Regulars at the Snuggly Duckling Bar, these guys seem like your typical tough nuts who wouldn't hesitate to beat the living daylights out of you... until you find out what they're really like.
  • Adaptational Name Change: Short Thug becomes Shorty in the series.
  • Ambiguously Gay: Gunther, who's noticeably thinner and more well-groomed than his brethren, and does interior design on the side. Not to mention what he's wearing: a fur open sleeveless vest with nothing underneath, and on his lower half something appearing to be tights. In fact, only Big Nose's and Short Thug's sexuality have ever been implied, and apparently they're straightnote . Although, despite Rapunzel being the only girl in the pub, using Shorty as a replacement for the "little lady" might say something.
  • Bad-Guy Bar: The Snuggly Duckling looks like a stereotypical one of these, being filled with scary-looking thugs.
  • Beneath the Mask: It's revealed that they all deep down want to leave the thug life to turn their hobbies (which aren't stereotypically masculine) into their work.
  • Beware the Nice Ones: First they don't seem nice at all, but only scary. After we find out their hidden soft sides, they yet again kick ass at the end of the movie to free Flynn—they won't stand for an innocent man being executed.
  • Big Damn Heroes: Their busting Flynn/Eugene out of prison.
  • Butt-Monkey: Big Nose is treated this way by the other thugs, especially Hook Hand. During "I've Got a Dream", Hook Hand first violently throws Big Nose away like a puppet and later delivers him a big punch into his face. Then as Big Nose sings himself, one of the thugs literally vomits from seeing his face (Big Nose is even lampshading it by singing "My face leaves people screaming").
  • Chekhov's Gunman: They sing the hilarious song "I've Got A Dream", about all their most cherished dreams. Later, the skills relating to these dreams come in handy when they band together to rescue Flynn from execution, thanks in part to Maximus.
  • Cloudcuckoolander: Shorty is pretty much this compared to the other thugs. He is the only character that directly looks at the viewer; seems to have a fascination for flying (roped up to the ceiling during "I've Got a Dream", and even floating up the sky on balloons at the end); says nothing during the whole movie except for one line which is blatantly hitting on Mother Gothel — remarkable in itselfnote ; is used by the other thugs to roleplay lovey-dovey things (a rowboat date, even being Cupid); wears nothing but a loincloth (which can even easily be mistaken for a diaper...); and is so much smaller, less fit, and older (not to mention not equipped with any weapons to counter that) than the other thugs, that it begs the question how he can be a thug in the first place...

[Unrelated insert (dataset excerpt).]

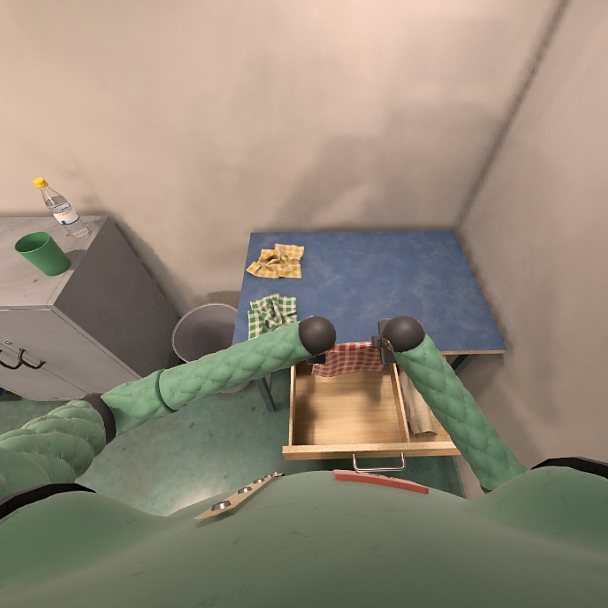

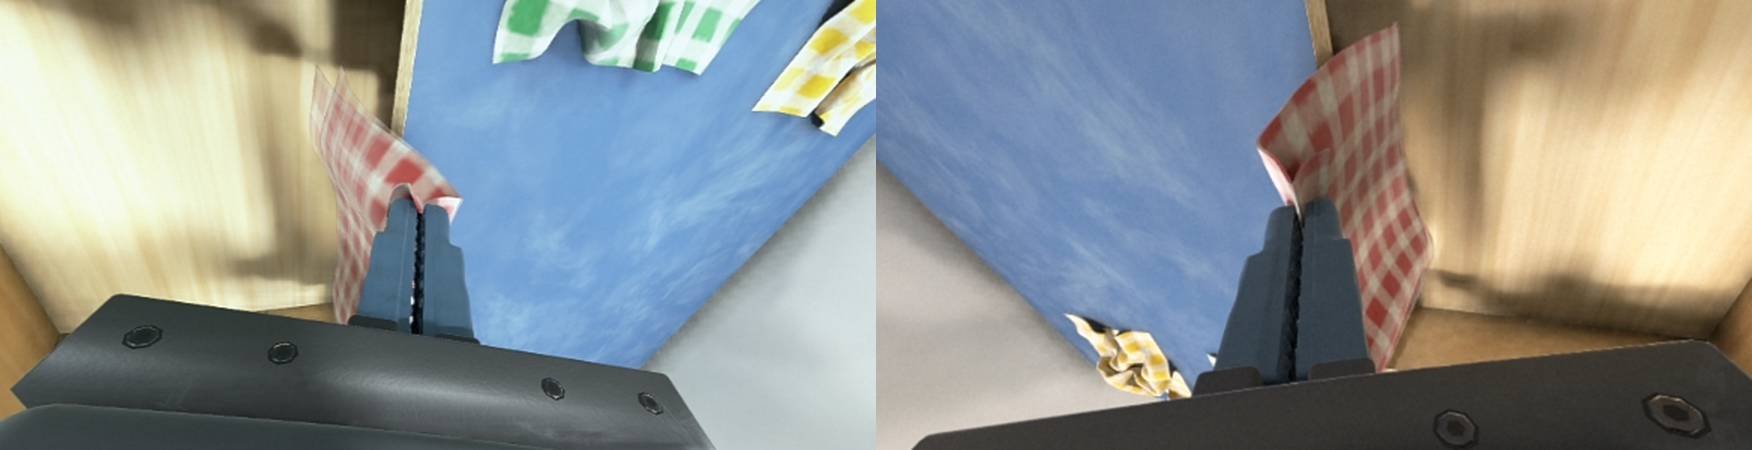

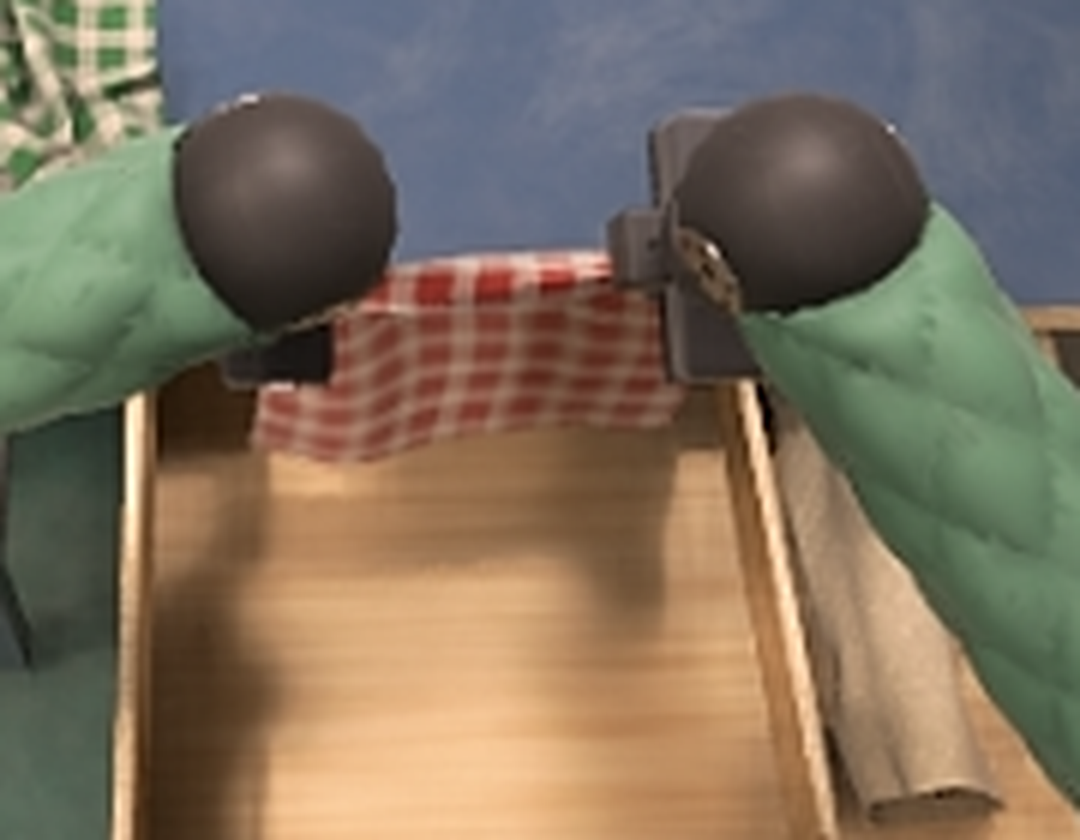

  • Extra Digits: Big-Nose Thug has an extra toe in each foot.
  • Fluffy the Terrible: The Snuggly Duckling sounds a very fitting name for a bar whose main patrons are a bunch of scary-looking rogues. Subverted since said rogues are actually nice guys. The series shows they are quite well-behaved even in the castle.
  • Freeze-Frame Bonus: Pausing when the thugs are fighting over which one will claim Flynn's reward (before the musical number starts), you can see that Attila (the baker) has a tattoo of a pair of swords crossed over a cupcake.
  • Gag Nose: Big-Nose Thug has a huge nose. He briefly points to his nose during "I've Got a Dream", mentioning how he's afraid it will turn off romantic interests of his.
  • Hidden Heart of Gold: The thugs turn out to all have passions they'd rather be doing than being thugs, and free Flynn out of jail because they have a sense of justice.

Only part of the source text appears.